アルツハイマー型認知症の痙攣(けいれん)について
アルツハイマー型認知症の症状の一つに、痙攣(けいれん)があります。
痙攣というと、「ピクピクする」という感じをイメージすると思いますが、筋肉がイレギュラーな指令により動くことです。
痙攣は、アルツハイマー型認知症の合併症になりますが、介護者の方が最初に遭遇した時はとても驚かれるかも知れませんね。
今回は、アルツハイマー型認知症の痙攣についてお伝えします。
アルツハイマー型認知症の痙攣の原因と症状
アルツハイマー型認知症による痙攣の症状や原因についてお伝えしましょう。
アルツハイマー型認知症の痙攣の症状
- 体が弓ぞりになるように突っ張る
- 手足の筋肉がビクビクと動く
- 呼びかけても返事をしない
- 目が上転(上の方に寄る)している
- 一点を見つめてボーっとしている
- むやみに歩き回る
アルツハイマー型認知症の痙攣の原因
まず、筋肉は、脳神経からの指令を受けて動きます。
顔や体幹・手足の筋肉は、自分の意志で動かすことが出来ます。
心臓・胃・腸などの筋肉は、自律神経の支配を受けていて自分の意志では動かせません。
アルツハイマー型認知症に限らず、痙攣は、自分の意志で動かせる筋肉(随意筋:ずいいきん)と自分の意志で動かせない筋肉(不随意筋:ふずいいきん)のどちらにも起こります。
痙攣が起きる原因は、異常な神経の興奮により、神経からのイレギュラーな信号が筋肉に伝わるためです。

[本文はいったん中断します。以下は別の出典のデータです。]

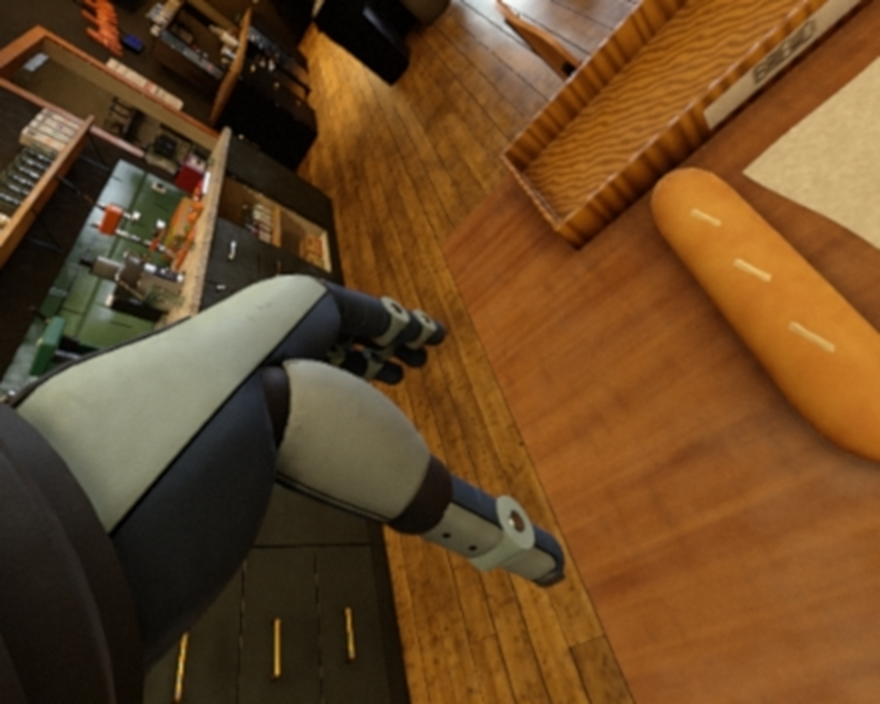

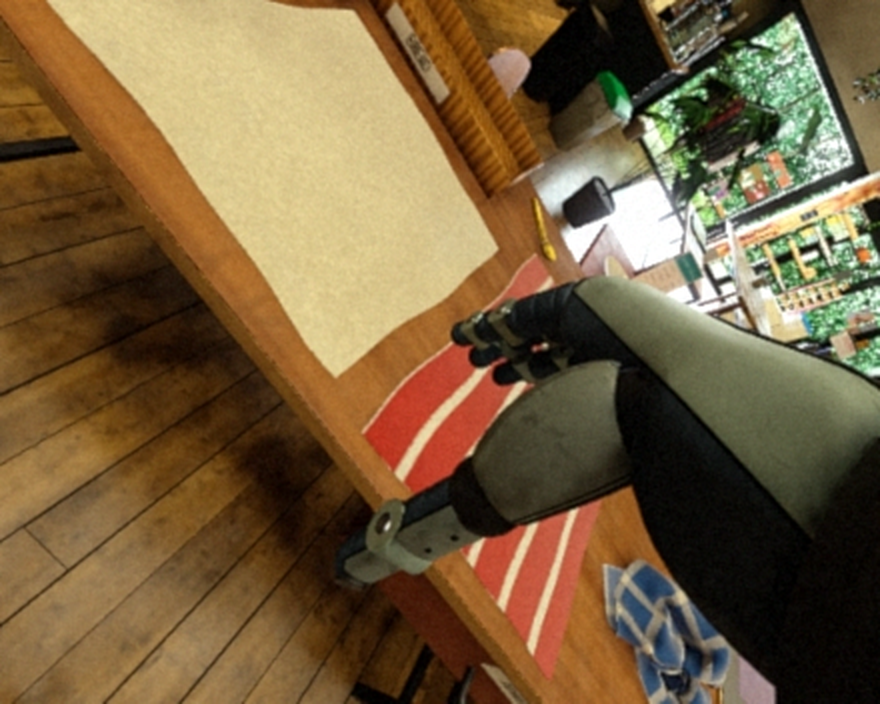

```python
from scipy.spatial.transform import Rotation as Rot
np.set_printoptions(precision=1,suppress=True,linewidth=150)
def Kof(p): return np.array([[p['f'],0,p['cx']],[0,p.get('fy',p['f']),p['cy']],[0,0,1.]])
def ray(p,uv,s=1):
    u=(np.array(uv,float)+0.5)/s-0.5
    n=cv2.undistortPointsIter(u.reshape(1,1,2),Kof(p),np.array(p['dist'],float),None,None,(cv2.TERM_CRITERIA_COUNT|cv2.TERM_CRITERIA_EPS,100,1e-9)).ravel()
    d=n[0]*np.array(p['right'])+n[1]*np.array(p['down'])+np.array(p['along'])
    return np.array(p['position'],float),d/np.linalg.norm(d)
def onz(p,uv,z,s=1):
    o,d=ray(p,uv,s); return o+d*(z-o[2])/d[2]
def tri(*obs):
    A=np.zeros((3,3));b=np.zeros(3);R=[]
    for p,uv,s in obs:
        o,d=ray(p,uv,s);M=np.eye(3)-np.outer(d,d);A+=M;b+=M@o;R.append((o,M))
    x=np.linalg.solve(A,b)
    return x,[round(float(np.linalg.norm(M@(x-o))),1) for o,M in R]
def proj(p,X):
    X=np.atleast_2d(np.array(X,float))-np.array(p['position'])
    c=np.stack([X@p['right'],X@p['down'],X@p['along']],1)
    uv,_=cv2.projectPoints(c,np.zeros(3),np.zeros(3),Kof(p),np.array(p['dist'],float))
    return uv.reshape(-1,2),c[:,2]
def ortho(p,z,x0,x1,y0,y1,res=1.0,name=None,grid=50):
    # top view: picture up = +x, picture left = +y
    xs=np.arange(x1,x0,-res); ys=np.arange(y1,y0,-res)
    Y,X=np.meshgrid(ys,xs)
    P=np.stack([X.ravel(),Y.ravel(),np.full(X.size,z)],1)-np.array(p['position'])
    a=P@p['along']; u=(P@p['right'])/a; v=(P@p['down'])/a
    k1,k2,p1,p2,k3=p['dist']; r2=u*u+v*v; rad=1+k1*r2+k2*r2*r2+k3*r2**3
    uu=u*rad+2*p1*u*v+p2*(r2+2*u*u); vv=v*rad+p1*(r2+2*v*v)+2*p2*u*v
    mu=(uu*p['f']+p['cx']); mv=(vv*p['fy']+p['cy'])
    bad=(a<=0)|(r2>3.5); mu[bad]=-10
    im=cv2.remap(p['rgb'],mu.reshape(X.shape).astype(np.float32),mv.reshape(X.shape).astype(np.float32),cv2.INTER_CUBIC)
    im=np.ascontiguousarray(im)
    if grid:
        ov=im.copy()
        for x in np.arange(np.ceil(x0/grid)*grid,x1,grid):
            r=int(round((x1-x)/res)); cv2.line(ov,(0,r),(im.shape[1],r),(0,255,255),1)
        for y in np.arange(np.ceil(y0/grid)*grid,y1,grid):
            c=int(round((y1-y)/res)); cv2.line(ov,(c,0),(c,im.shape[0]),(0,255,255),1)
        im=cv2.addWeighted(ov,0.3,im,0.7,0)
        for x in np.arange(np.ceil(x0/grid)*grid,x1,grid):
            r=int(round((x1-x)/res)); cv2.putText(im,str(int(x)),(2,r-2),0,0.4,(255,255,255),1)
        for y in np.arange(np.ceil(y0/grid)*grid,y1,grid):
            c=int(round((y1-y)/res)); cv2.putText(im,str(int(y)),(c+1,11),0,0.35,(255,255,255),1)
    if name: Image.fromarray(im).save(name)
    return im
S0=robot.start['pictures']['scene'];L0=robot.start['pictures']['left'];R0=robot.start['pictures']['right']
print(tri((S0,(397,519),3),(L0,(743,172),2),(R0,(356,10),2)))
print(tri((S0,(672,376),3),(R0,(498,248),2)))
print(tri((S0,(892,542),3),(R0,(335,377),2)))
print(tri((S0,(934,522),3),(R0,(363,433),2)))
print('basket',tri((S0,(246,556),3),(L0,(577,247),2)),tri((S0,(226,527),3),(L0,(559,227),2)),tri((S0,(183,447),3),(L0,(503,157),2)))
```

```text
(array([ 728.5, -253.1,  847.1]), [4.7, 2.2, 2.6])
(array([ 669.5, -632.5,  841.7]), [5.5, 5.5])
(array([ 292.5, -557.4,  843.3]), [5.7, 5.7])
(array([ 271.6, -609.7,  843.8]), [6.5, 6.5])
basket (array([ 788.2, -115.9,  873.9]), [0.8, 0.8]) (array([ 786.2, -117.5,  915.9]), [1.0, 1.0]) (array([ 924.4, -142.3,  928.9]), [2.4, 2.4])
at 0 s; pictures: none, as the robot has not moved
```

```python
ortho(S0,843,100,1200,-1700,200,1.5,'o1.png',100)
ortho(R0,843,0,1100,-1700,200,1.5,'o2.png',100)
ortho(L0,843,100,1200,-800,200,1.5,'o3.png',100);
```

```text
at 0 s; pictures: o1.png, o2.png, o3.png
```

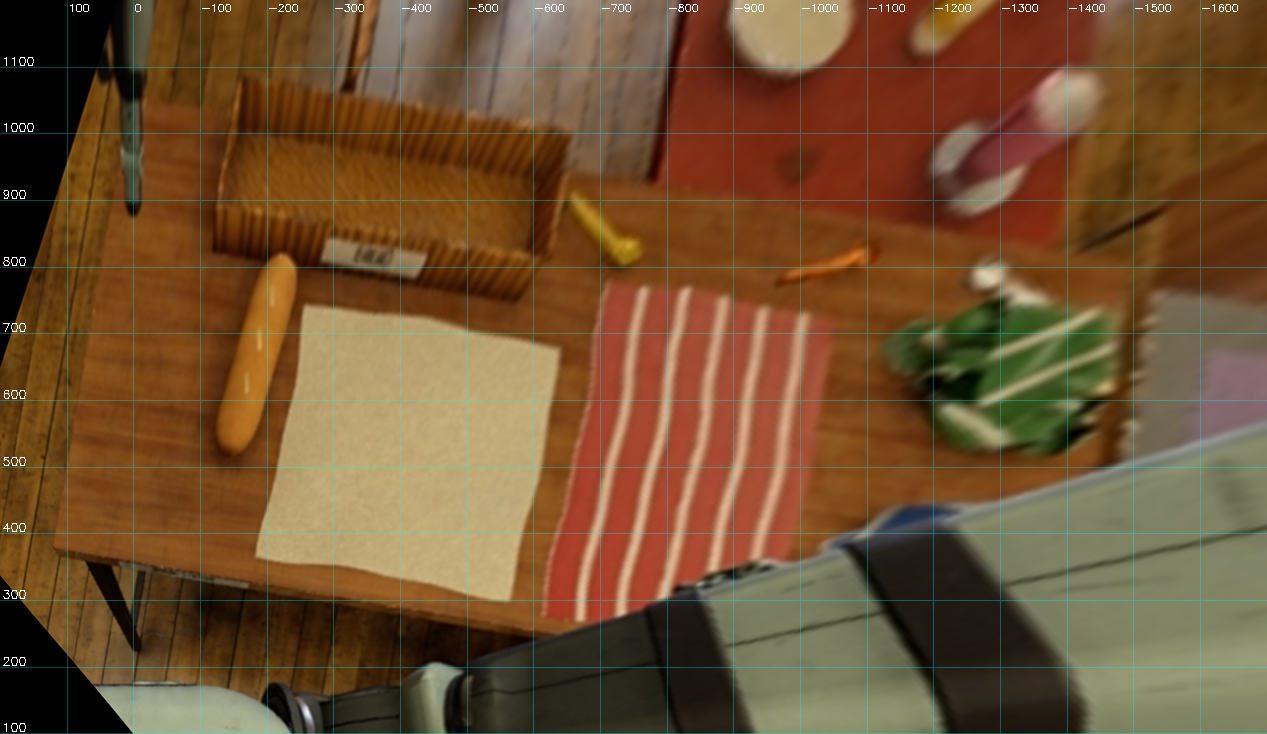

激しい運動の後に、手足の筋肉がピクピクと動く痙攣を体験した方は、少なくないでしょう。
運動後の痙攣は、全身の筋肉に及ぶことはありません。
しかし、「てんかん」という病気では、全身の筋肉の痙攣が起こります。
てんかんは、脳の中で異常な電波が発生して、全身の筋肉の痙攣などを起こす病気です。
アルツハイマー型認知症が重度になった場合、脳の中に多量に変性した脳細胞が存在します。
それらが異常な電波を発生すると、「てんかん発作」が起こり痙攣が起こります。
脳出血や脳梗塞でも、てんかん発作による痙攣は起こります。
アルツハイマー型認知症で痙攣の時の対応
アルツハイマー型認知症で急に痙攣が起こると、周囲の人はたいてい慌ててしまうでしょう。
けいれん発作は、15秒程度で自然におさまることが多いものです。
痙攣の時には、アルツハイマー型認知症の方が倒れてケガをしないように、イスに座らせたり床に寝かせたりしましょう。
手足を押さえつけたり、舌を噛まないようにと口の中にタオルを詰めるなどの必要はありません。
発作が落ち着いたら、医療機関を受診しましょう。
痙攣の診断には、
- 痙攣の前の状況
- 痙攣の起こった時の様子
- 痙攣の続いた時間
などの情報が役立ちます。
ですから、アルツハイマー型認知症で痙攣を起こした際には、これらをよく観察しておきましょう。
アルツハイマー型認知症で痙攣を起こすのは、たいてい重度になってからです。
アルツハイマー型認知症で痙攣が起こった場合は、床に寝かせて安静にしましょう。
痙攣が収まったら、医療機関を受診しましょう。